Kolawole Olowoporoku is a seasoned expert in designing distributed systems, bringing over six years of experience from diverse industries. He currently serves as a Site Reliability Engineer at Sekai, where he manages and enhances their systems on a daily basis. His primary focus is on developing scalable applications through a combination of DevOps practices. Kolawole writes on how CTOs can adopt cost centric approaches in technology decision processes.
Traditional design principles suggest that cost should be evaluated last, after all design considerations have been met. However, without integrating cost into every design decision, suh designs are likely to fail over time. A cost-centric philosophy integrates cost considerations into the core of technology planning and execution. This means evaluating the financial impact of every design choice.
In traditional IT days, technology spending was managed by the Finance Department. A request for a server or products would be budgeted for and sent to finance for approval. Today, CTOs have taken on a finance-like role, effectively becoming CFOs of IT. No one else can have as deep visibility into IT spending as the CTO. In many businesses, technology spending accounts for around 12% of total expenses, and for startups, this is often higher. CTOs must understand that neglecting cost in every decision invites unnecessary financial pressure in the future.
CTOs or Engineering Managers should be responsible for overall technology budgeting. They’re the only ones who have full visibility into IT spend, and they’re the only ones who can balance performance and cost. CTOs are often praised for building performant systems, but they should also be evaluated based on building cost-efficient, performant systems. Gone are the days of considering cost after design. Technology cost today is as important as performance.
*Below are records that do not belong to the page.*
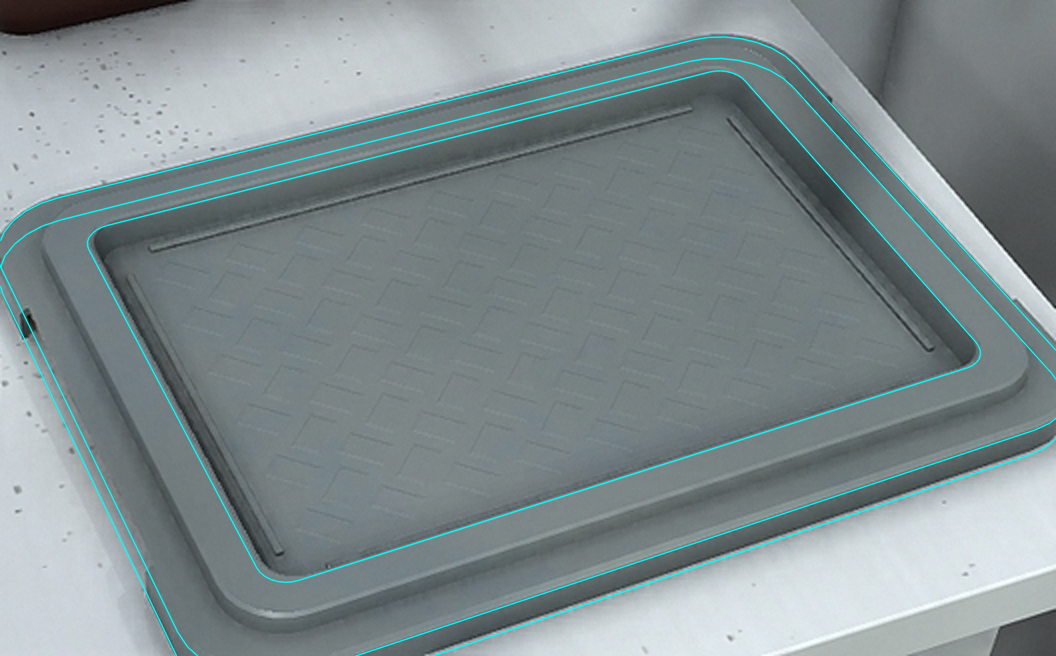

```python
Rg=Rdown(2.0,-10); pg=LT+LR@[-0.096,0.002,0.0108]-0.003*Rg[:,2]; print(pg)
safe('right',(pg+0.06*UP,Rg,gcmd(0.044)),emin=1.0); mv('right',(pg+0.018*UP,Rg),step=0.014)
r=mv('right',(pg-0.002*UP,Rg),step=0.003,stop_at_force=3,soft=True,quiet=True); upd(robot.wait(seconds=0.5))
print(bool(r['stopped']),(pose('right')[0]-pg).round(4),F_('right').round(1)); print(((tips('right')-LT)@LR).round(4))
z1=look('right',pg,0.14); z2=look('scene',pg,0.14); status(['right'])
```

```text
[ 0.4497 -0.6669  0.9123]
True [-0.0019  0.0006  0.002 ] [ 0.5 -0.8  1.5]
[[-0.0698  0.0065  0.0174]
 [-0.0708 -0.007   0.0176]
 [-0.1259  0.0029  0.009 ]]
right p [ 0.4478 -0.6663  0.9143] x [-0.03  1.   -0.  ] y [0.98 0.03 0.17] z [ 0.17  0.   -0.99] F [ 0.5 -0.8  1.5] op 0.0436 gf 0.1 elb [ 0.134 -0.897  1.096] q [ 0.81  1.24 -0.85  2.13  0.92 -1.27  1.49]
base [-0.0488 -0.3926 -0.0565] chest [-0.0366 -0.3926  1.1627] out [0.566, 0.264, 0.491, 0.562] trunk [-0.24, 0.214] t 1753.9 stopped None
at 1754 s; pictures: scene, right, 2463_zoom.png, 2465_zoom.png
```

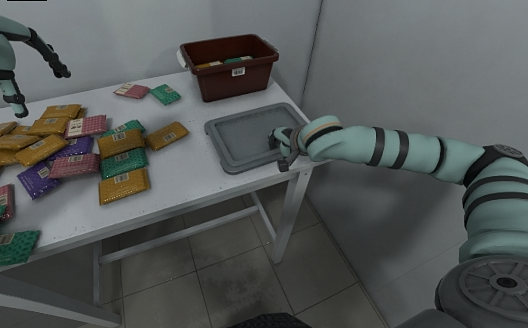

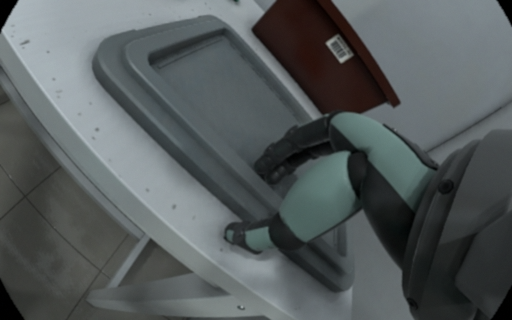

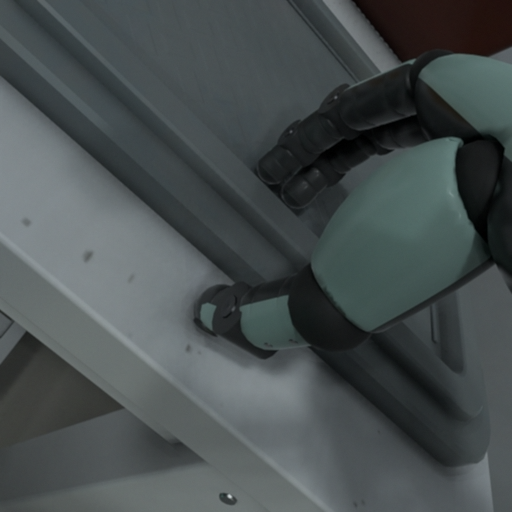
Balancing Cost-Efficiency and Innovation
Technology stacks often come with a significant price tag, which can act as a deterrent against wasteful spending. Even if all design decisions can be debated, justifying wasteful expenses is difficult. A phrase I like to use is “Know thy Stack” and know it well. Wasteful spending often arises from a lack of deep understanding of one’s own stack. When you truly know your stack, trends and external best practices won’t faze you. You’ll evaluate and move on.
There are many design patterns to follow today, with debates on which cloud to build on, the right platform (serverless, Kubernetes, managed containers, self-hosted DBs, or managed DBs), etc. The “Know thy Stack” philosophy means understanding which tools can deliver the expected performance over time at the best price point. Often, decisions are made based on projections that never materialize. Businesses spend hundreds of dollars expecting future scalability that may never be needed. If you truly know your stack, why make extensive plans for the future that may not be necessary?
It’s easy to waste money on technology due to the plethora of products and methods available. For most early-stage startups, terms like scalability, disaster recovery, and high uptime shouldn’t be primary concerns. While important, it’s essential to determine if and why you need them before investing heavily
Summary
Of Course, there are several ways to build and no one right way of building. But understanding exactly the purpose of a particular tool or technology at what stage a business is currently in is a skill only the CTO can truly know and it’s the only way to justify any and all technology spend.
I worked with a customer to migrate RDS DBs to Kubernetes. In theory, people today will tell you managed databases are a no-brainer, but for this customer, it led to a 40% reduction in cloud spend while still serving user traffic with good performance. Another customer moved containerized workloads from Managed Kubernetes to a Docker Compose Solution. The point is, the answer isn’t always Kubernetes, Docker, or serverless. The answer lies in providing value at the lowest possible cost. Find your solution and make it yours.